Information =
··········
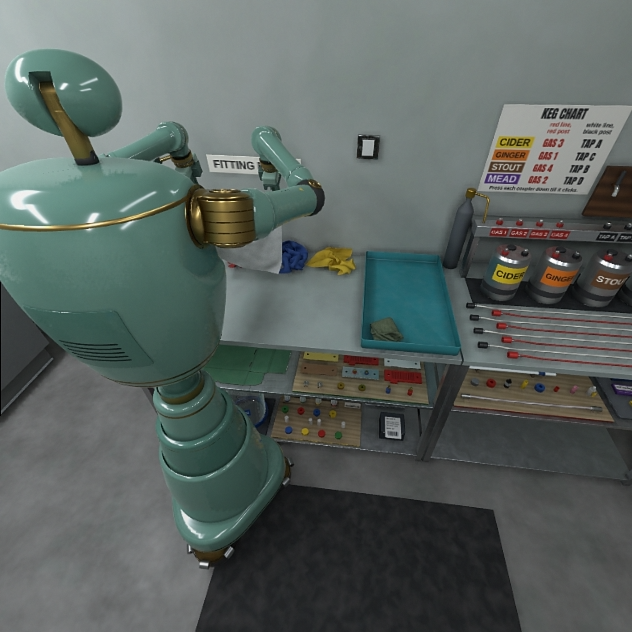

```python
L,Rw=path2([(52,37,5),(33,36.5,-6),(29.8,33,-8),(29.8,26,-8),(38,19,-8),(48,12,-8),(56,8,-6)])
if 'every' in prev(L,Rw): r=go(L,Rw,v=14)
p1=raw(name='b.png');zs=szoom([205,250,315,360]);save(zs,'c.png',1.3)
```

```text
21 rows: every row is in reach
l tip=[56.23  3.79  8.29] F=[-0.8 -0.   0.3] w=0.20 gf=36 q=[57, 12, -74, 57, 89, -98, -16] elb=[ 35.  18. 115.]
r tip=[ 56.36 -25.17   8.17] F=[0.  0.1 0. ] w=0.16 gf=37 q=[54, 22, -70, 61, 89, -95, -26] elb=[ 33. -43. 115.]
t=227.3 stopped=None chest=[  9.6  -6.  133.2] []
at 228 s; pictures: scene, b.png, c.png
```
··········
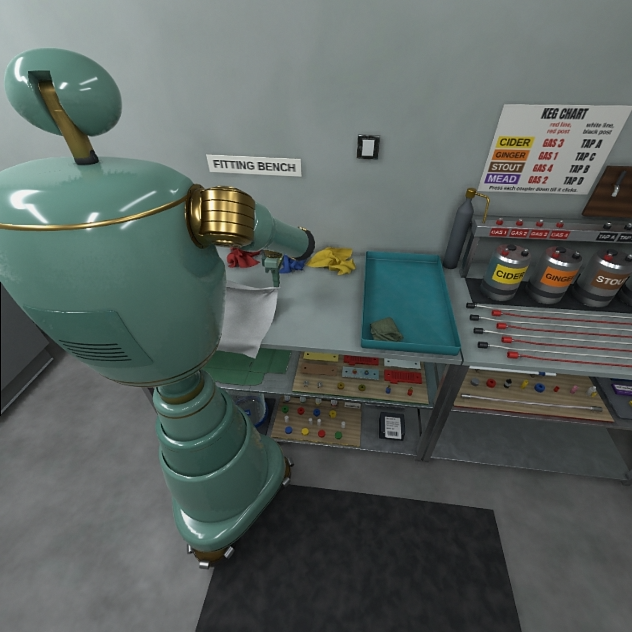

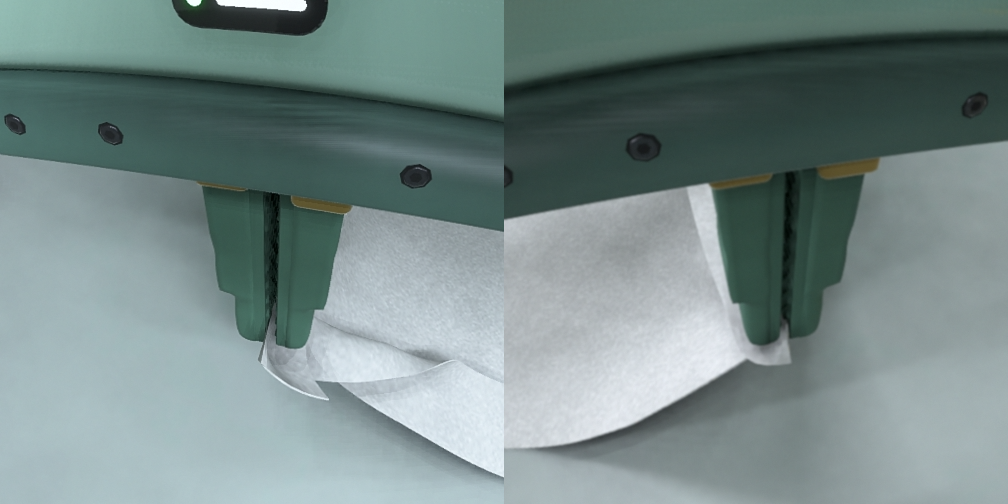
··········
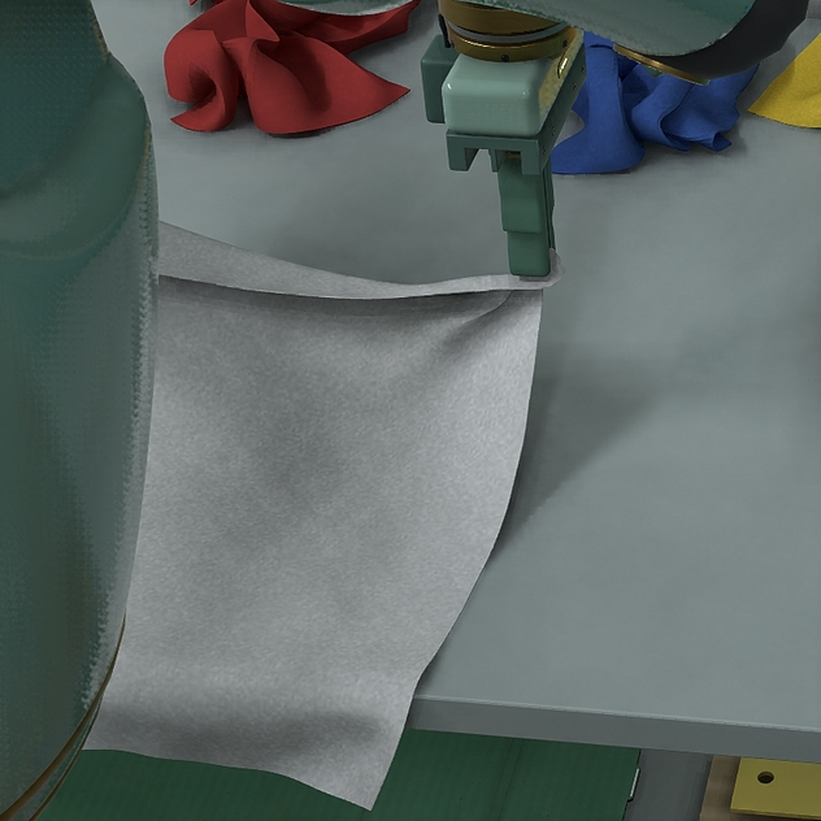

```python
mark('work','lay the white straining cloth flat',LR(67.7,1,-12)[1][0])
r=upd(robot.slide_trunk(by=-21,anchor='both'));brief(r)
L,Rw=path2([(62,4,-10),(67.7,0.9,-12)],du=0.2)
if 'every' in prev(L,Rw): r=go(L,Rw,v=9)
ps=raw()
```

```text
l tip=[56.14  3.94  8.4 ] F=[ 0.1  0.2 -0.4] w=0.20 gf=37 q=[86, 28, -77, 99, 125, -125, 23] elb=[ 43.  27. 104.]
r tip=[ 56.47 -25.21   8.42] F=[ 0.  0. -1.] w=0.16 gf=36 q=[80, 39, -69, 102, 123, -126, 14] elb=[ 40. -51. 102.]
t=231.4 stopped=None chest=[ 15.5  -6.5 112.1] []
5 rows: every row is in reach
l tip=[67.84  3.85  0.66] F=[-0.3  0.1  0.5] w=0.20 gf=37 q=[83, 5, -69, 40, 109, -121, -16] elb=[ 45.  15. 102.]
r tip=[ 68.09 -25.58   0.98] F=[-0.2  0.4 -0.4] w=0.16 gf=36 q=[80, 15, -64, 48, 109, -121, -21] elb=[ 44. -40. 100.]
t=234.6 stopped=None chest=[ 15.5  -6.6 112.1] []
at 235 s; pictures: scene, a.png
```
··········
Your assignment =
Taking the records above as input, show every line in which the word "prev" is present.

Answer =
if 'every' in prev(L,Rw): r=go(L,Rw,v=14)
if 'every' in prev(L,Rw): r=go(L,Rw,v=9)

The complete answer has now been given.